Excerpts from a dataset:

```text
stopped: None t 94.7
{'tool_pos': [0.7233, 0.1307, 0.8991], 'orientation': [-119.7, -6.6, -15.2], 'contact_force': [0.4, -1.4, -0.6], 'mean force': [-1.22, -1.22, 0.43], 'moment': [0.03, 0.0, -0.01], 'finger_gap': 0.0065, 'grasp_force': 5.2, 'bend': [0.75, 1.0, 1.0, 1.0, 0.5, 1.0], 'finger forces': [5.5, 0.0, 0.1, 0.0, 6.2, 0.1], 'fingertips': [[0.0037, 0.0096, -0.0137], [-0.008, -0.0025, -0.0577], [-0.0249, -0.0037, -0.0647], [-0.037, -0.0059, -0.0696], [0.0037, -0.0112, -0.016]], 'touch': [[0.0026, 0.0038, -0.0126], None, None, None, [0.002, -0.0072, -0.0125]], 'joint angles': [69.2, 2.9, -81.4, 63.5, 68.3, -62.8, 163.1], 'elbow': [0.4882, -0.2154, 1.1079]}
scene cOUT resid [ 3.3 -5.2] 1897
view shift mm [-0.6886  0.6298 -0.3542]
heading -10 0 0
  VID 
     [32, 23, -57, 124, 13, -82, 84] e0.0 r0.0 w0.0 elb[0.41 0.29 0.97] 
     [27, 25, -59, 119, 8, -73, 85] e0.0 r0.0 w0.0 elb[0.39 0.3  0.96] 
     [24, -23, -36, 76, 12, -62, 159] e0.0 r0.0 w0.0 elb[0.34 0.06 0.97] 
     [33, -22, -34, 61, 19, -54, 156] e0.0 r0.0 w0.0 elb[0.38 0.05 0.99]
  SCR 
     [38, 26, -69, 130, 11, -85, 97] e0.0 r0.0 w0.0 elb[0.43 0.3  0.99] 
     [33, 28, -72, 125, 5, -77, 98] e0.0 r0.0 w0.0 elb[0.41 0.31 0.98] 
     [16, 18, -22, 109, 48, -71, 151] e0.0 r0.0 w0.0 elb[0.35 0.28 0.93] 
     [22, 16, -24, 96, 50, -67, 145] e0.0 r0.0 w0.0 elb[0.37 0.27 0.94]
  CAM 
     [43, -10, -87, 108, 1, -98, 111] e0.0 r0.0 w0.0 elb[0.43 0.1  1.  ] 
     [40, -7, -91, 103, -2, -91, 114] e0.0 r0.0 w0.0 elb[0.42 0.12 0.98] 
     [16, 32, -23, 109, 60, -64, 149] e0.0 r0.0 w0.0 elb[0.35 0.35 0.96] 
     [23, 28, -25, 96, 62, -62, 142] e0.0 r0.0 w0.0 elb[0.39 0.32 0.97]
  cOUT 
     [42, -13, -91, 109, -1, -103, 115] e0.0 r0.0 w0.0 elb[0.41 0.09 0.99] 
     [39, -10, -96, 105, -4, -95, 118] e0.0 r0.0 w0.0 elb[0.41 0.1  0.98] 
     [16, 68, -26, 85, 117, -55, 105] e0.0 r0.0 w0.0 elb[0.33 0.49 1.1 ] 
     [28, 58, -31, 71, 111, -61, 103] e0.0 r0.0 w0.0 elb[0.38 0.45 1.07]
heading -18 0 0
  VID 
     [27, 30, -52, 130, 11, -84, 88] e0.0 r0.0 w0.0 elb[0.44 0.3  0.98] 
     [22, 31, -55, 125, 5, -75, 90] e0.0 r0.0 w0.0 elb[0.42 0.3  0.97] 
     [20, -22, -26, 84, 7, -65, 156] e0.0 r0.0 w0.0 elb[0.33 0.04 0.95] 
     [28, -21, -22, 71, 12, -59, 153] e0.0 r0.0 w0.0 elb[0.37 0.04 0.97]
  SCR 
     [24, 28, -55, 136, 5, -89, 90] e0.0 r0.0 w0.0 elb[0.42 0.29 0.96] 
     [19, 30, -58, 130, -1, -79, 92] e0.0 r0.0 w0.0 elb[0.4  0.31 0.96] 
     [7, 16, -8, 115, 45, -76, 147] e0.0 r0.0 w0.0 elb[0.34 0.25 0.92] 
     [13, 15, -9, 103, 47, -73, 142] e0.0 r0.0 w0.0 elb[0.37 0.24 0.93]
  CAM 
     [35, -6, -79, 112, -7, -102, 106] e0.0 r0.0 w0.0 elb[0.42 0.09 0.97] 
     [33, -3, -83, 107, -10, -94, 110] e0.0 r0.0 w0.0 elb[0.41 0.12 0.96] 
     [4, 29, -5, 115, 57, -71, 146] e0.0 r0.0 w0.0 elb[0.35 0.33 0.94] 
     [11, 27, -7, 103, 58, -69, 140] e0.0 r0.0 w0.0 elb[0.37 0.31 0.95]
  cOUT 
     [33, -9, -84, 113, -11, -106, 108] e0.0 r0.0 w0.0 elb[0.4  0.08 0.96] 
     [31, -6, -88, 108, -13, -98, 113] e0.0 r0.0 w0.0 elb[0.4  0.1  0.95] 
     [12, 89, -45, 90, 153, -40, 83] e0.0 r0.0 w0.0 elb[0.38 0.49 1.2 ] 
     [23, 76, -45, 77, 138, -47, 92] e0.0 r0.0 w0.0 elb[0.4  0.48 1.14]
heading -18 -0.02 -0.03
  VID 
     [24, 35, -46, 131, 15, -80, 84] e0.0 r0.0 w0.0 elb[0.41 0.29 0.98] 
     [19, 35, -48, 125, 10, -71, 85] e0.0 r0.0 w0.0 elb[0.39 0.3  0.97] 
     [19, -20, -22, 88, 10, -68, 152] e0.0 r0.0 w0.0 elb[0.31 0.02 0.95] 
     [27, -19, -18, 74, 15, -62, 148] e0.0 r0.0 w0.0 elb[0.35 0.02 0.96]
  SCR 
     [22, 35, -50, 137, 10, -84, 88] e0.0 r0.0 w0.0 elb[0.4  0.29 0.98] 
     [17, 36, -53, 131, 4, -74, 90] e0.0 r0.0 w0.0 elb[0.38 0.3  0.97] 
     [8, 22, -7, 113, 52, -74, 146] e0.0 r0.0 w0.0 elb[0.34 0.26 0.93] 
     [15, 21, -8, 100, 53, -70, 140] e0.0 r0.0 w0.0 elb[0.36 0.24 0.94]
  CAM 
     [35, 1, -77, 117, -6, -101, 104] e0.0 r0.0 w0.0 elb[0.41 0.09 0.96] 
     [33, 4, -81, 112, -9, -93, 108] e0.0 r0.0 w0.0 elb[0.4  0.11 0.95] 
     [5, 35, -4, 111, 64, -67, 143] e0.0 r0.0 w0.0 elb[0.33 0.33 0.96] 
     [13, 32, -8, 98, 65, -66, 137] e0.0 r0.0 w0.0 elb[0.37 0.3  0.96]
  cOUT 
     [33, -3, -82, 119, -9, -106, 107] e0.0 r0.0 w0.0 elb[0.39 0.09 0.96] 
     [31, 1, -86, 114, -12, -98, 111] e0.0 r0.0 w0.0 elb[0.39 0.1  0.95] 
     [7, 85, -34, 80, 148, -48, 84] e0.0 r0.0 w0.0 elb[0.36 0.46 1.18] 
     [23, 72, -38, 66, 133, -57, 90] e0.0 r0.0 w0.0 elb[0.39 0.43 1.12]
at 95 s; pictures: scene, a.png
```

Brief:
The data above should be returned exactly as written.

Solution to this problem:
```text
stopped: None t 94.7
{'tool_pos': [0.7233, 0.1307, 0.8991], 'orientation': [-119.7, -6.6, -15.2], 'contact_force': [0.4, -1.4, -0.6], 'mean force': [-1.22, -1.22, 0.43], 'moment': [0.03, 0.0, -0.01], 'finger_gap': 0.0065, 'grasp_force': 5.2, 'bend': [0.75, 1.0, 1.0, 1.0, 0.5, 1.0], 'finger forces': [5.5, 0.0, 0.1, 0.0, 6.2, 0.1], 'fingertips': [[0.0037, 0.0096, -0.0137], [-0.008, -0.0025, -0.0577], [-0.0249, -0.0037, -0.0647], [-0.037, -0.0059, -0.0696], [0.0037, -0.0112, -0.016]], 'touch': [[0.0026, 0.0038, -0.0126], None, None, None, [0.002, -0.0072, -0.0125]], 'joint angles': [69.2, 2.9, -81.4, 63.5, 68.3, -62.8, 163.1], 'elbow': [0.4882, -0.2154, 1.1079]}
scene cOUT resid [ 3.3 -5.2] 1897
view shift mm [-0.6886  0.6298 -0.3542]
heading -10 0 0
  VID 
     [32, 23, -57, 124, 13, -82, 84] e0.0 r0.0 w0.0 elb[0.41 0.29 0.97] 
     [27, 25, -59, 119, 8, -73, 85] e0.0 r0.0 w0.0 elb[0.39 0.3  0.96] 
     [24, -23, -36, 76, 12, -62, 159] e0.0 r0.0 w0.0 elb[0.34 0.06 0.97] 
     [33, -22, -34, 61, 19, -54, 156] e0.0 r0.0 w0.0 elb[0.38 0.05 0.99]
  SCR 
     [38, 26, -69, 130, 11, -85, 97] e0.0 r0.0 w0.0 elb[0.43 0.3  0.99] 
     [33, 28, -72, 125, 5, -77, 98] e0.0 r0.0 w0.0 elb[0.41 0.31 0.98] 
     [16, 18, -22, 109, 48, -71, 151] e0.0 r0.0 w0.0 elb[0.35 0.28 0.93] 
     [22, 16, -24, 96, 50, -67, 145] e0.0 r0.0 w0.0 elb[0.37 0.27 0.94]
  CAM 
     [43, -10, -87, 108, 1, -98, 111] e0.0 r0.0 w0.0 elb[0.43 0.1  1.  ] 
     [40, -7, -91, 103, -2, -91, 114] e0.0 r0.0 w0.0 elb[0.42 0.12 0.98] 
     [16, 32, -23, 109, 60, -64, 149] e0.0 r0.0 w0.0 elb[0.35 0.35 0.96] 
     [23, 28, -25, 96, 62, -62, 142] e0.0 r0.0 w0.0 elb[0.39 0.32 0.97]
  cOUT 
     [42, -13, -91, 109, -1, -103, 115] e0.0 r0.0 w0.0 elb[0.41 0.09 0.99] 
     [39, -10, -96, 105, -4, -95, 118] e0.0 r0.0 w0.0 elb[0.41 0.1  0.98] 
     [16, 68, -26, 85, 117, -55, 105] e0.0 r0.0 w0.0 elb[0.33 0.49 1.1 ] 
     [28, 58, -31, 71, 111, -61, 103] e0.0 r0.0 w0.0 elb[0.38 0.45 1.07]
heading -18 0 0
  VID 
     [27, 30, -52, 130, 11, -84, 88] e0.0 r0.0 w0.0 elb[0.44 0.3  0.98] 
     [22, 31, -55, 125, 5, -75, 90] e0.0 r0.0 w0.0 elb[0.42 0.3  0.97] 
     [20, -22, -26, 84, 7, -65, 156] e0.0 r0.0 w0.0 elb[0.33 0.04 0.95] 
     [28, -21, -22, 71, 12, -59, 153] e0.0 r0.0 w0.0 elb[0.37 0.04 0.97]
  SCR 
     [24, 28, -55, 136, 5, -89, 90] e0.0 r0.0 w0.0 elb[0.42 0.29 0.96] 
     [19, 30, -58, 130, -1, -79, 92] e0.0 r0.0 w0.0 elb[0.4  0.31 0.96] 
     [7, 16, -8, 115, 45, -76, 147] e0.0 r0.0 w0.0 elb[0.34 0.25 0.92] 
     [13, 15, -9, 103, 47, -73, 142] e0.0 r0.0 w0.0 elb[0.37 0.24 0.93]
  CAM 
     [35, -6, -79, 112, -7, -102, 106] e0.0 r0.0 w0.0 elb[0.42 0.09 0.97] 
     [33, -3, -83, 107, -10, -94, 110] e0.0 r0.0 w0.0 elb[0.41 0.12 0.96] 
     [4, 29, -5, 115, 57, -71, 146] e0.0 r0.0 w0.0 elb[0.35 0.33 0.94] 
     [11, 27, -7, 103, 58, -69, 140] e0.0 r0.0 w0.0 elb[0.37 0.31 0.95]
  cOUT 
     [33, -9, -84, 113, -11, -106, 108] e0.0 r0.0 w0.0 elb[0.4  0.08 0.96] 
     [31, -6, -88, 108, -13, -98, 113] e0.0 r0.0 w0.0 elb[0.4  0.1  0.95] 
     [12, 89, -45, 90, 153, -40, 83] e0.0 r0.0 w0.0 elb[0.38 0.49 1.2 ] 
     [23, 76, -45, 77, 138, -47, 92] e0.0 r0.0 w0.0 elb[0.4  0.48 1.14]
heading -18 -0.02 -0.03
  VID 
     [24, 35, -46, 131, 15, -80, 84] e0.0 r0.0 w0.0 elb[0.41 0.29 0.98] 
     [19, 35, -48, 125, 10, -71, 85] e0.0 r0.0 w0.0 elb[0.39 0.3  0.97] 
     [19, -20, -22, 88, 10, -68, 152] e0.0 r0.0 w0.0 elb[0.31 0.02 0.95] 
     [27, -19, -18, 74, 15, -62, 148] e0.0 r0.0 w0.0 elb[0.35 0.02 0.96]
  SCR 
     [22, 35, -50, 137, 10, -84, 88] e0.0 r0.0 w0.0 elb[0.4  0.29 0.98] 
     [17, 36, -53, 131, 4, -74, 90] e0.0 r0.0 w0.0 elb[0.38 0.3  0.97] 
     [8, 22, -7, 113, 52, -74, 146] e0.0 r0.0 w0.0 elb[0.34 0.26 0.93] 
     [15, 21, -8, 100, 53, -70, 140] e0.0 r0.0 w0.0 elb[0.36 0.24 0.94]
  CAM 
     [35, 1, -77, 117, -6, -101, 104] e0.0 r0.0 w0.0 elb[0.41 0.09 0.96] 
     [33, 4, -81, 112, -9, -93, 108] e0.0 r0.0 w0.0 elb[0.4  0.11 0.95] 
     [5, 35, -4, 111, 64, -67, 143] e0.0 r0.0 w0.0 elb[0.33 0.33 0.96] 
     [13, 32, -8, 98, 65, -66, 137] e0.0 r0.0 w0.0 elb[0.37 0.3  0.96]
  cOUT 
     [33, -3, -82, 119, -9, -106, 107] e0.0 r0.0 w0.0 elb[0.39 0.09 0.96] 
     [31, 1, -86, 114, -12, -98, 111] e0.0 r0.0 w0.0 elb[0.39 0.1  0.95] 
     [7, 85, -34, 80, 148, -48, 84] e0.0 r0.0 w0.0 elb[0.36 0.46 1.18] 
     [23, 72, -38, 66, 133, -57, 90] e0.0 r0.0 w0.0 elb[0.39 0.43 1.12]
at 95 s; pictures: scene, a.png
```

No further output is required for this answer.